Taking Brattleboro back?

How deep do one’s roots need to be to qualify as a ‘real Vermonter’?

Mindy Haskins Rogers (mindyhaskinsrogers.com) writes and teaches in western Massachusetts.


NORTHAMPTON, MASS.-What does it mean to be a "real Vermonter?"

I was born and raised in Brattleboro, but I have generally eschewed the claim. Its parameters have always seemed murky, and I can't embrace the boast of inclusion when it is so often used to exclude.

I remember those "Take back Vermont" signs that emerged when Vermont introduced civil unions - the first measure in the country that offered legal recognition to same-sex couples. The message confused me: Take it back, from whom? And who has a right to claim such a proprietary interest in an entire state?

This is not to say that I don't love my home state. I do. I love the way Vermonters stop and offer help when they see a car broken down by the side of the road, and how they often have the tools and know-how to fix it. I love that the first time I heard the term "mutual aid" I realized it just meant neighbors helping neighbors as we always had - without naming it.

But recently, I have been hearing folks in Brattleboro talk about "taking back our town" - a new and more localized version of the old call.

* * *

Nativist rhetoric contains inherent challenges. Most current residents are not indigenous - the Abenaki people were largely displaced when Vermont was settled by foreigners. So how deep do one's roots need to be to qualify as a "real Vermonter"? Is being born in Vermont enough? What about living there for decades?

There is an impactful history to Vermont's nativism. During the late 19th to early 20th centuries, Vermont Sen. William P. Dillingham worked tirelessly to limit U.S. and Vermont immigration to white, Anglo-Saxon Protestants. At a time when rural Vermont was suffering from underpopulation, he arranged the printing of flyers to be sent to Sweden, hoping to entice Scandinavian immigrants rather than Irish Catholics, southern or eastern Europeans, or people from Asian countries.

The senator and his supporters were unabashed in their intent to preserve the racial and religious homogeneity of the state and the country, though they often cloaked that intent in arguments about education, language, and assimilation.

Dillingham's efforts resulted in a 1921 law that shaped U.S. immigration for decades. The law introduced quotas for immigrants from different countries based on the number of descendants of each country already living in the U.S. as of 1910 and effectively favored immigration from northern and western Europe. In 1924, President Calvin Coolidge signed a law to make these changes even stronger.

"It closed the door on almost all new Asian immigration and shut out most European Jews and other refugees fleeing fascism and the horrors of the Holocaust in Europe," immigration scholars Muzaffar Chishti and Julia Gelatt write.

"One of the most restrictive immigration laws in U.S. history, it played a key role in ending the previous era of largely unrestricted immigration. Its numerical limits on annual arrivals and use of national-origins quotas, aided by Great Depression–era restrictions, limited religious, ethnic, and racial diversity, and sharply reduced the size of the country's foreign-born population for four decades," they note.

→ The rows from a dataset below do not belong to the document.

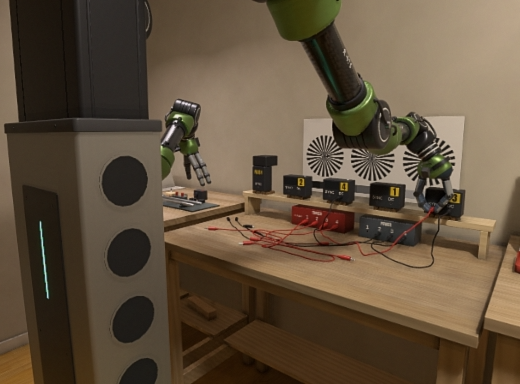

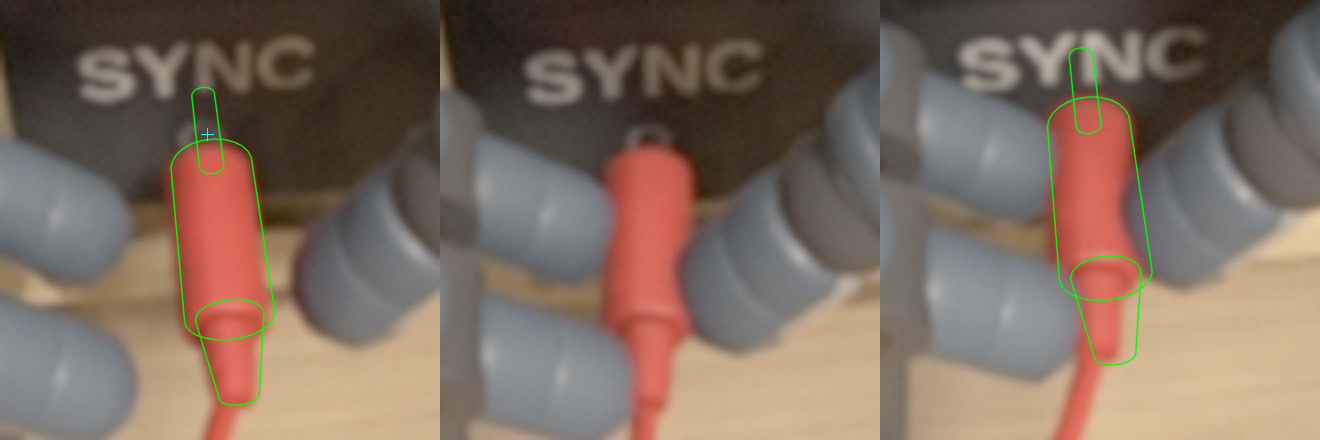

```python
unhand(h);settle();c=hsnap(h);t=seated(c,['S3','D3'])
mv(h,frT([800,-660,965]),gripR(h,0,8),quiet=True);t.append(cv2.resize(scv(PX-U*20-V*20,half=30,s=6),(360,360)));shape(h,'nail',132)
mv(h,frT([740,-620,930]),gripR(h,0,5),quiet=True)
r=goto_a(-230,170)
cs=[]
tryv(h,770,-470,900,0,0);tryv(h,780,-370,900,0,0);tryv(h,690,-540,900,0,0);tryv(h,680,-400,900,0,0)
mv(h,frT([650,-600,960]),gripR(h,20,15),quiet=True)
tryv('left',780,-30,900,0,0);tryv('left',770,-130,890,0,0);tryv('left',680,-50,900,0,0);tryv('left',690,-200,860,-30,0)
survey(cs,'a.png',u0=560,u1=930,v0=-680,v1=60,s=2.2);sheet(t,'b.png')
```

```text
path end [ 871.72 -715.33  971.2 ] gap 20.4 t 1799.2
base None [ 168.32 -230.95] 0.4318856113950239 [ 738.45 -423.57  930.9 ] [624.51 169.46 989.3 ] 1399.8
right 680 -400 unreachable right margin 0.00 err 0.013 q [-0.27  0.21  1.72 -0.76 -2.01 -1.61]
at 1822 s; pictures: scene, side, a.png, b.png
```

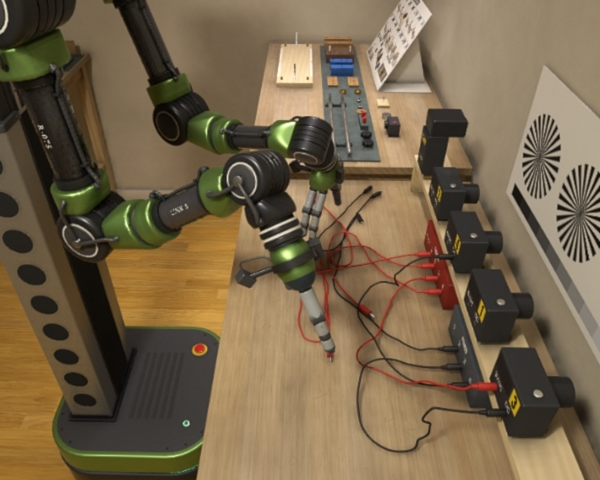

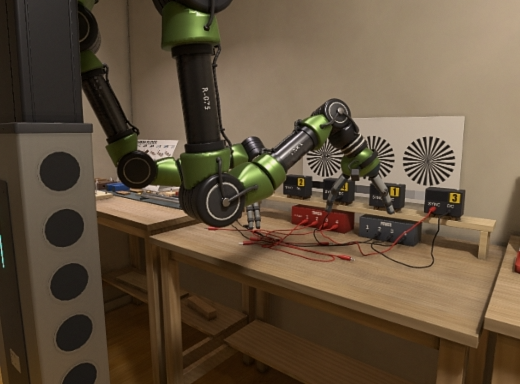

I wonder whether Vermonters who echo those "take back" sentiments are aware of this discriminatory history.

* * *

Brattleboro has been afflicted with devastating hardships in recent years, from the housing crisis to the opioid epidemic to increasing crime. Rising taxes have exacerbated locals' stress.

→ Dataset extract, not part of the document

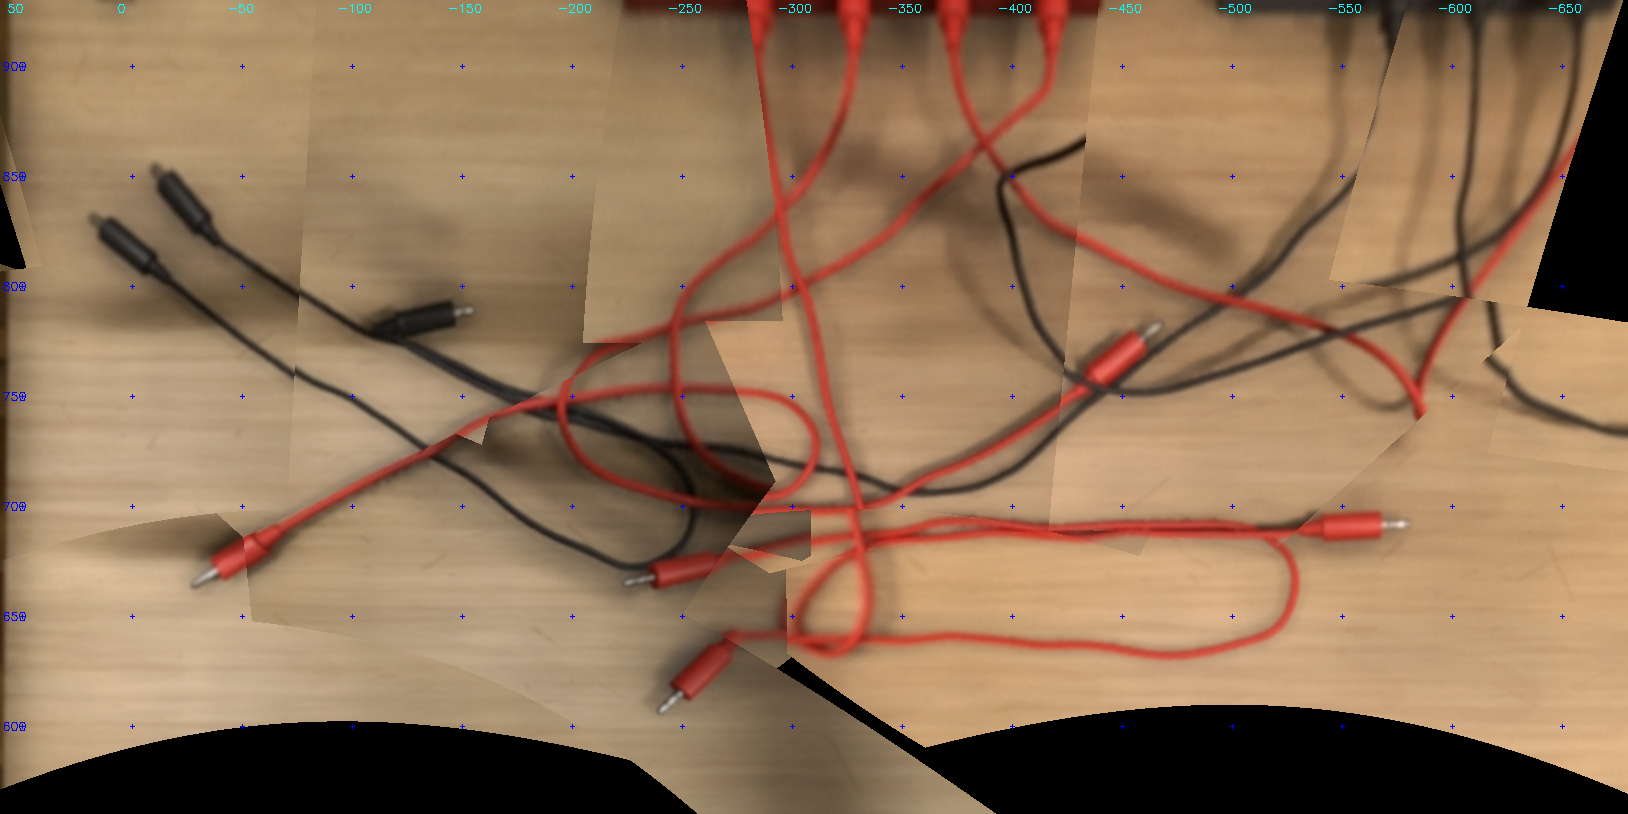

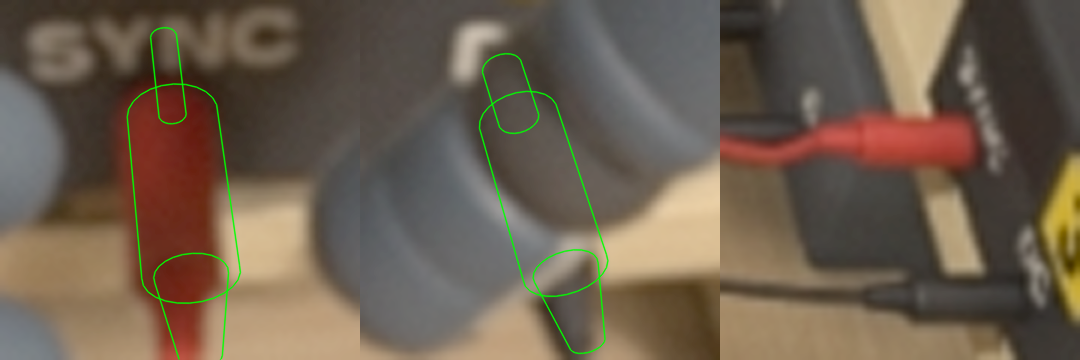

Yet residents and representatives show up at Selectboard meetings and even at state-level committee meetings to oppose funding for programming that might alleviate those problems and make the town a better place for everyone.

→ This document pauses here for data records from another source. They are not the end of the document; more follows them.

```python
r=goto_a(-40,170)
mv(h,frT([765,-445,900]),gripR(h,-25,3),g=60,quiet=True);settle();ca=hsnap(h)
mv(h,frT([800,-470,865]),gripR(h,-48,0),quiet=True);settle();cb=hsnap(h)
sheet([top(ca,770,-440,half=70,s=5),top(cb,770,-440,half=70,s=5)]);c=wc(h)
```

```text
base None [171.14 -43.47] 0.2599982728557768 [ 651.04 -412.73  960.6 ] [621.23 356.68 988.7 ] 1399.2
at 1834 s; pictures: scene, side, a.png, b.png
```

Some have asserted that these problems have been brought by "outsiders." Some have expressed a belief that if affordable housing, a new shelter, or additional human services are available in town, it will attract more people who "aren't from around here."

Nativist sentiments like these often arise out of economic anxiety or out of fear, and these are scary times. Nativist movements are often backward-looking, conjuring up some past time its proponents consider to have been better, or maybe even "great."

I think of the last time my car broke down in Brattleboro, just a few years ago. I couldn't complete a call for a tow truck because so many people pulled over to help me, even with my Massachusetts license plates masking my Vermont pedigree.

If Brattleboro is going to harken back to some nostalgic image of its former self, I hope it will be the one I admire - the one in which people try to help each other whenever they can.

This Voices Viewpoint was submitted to The Commons.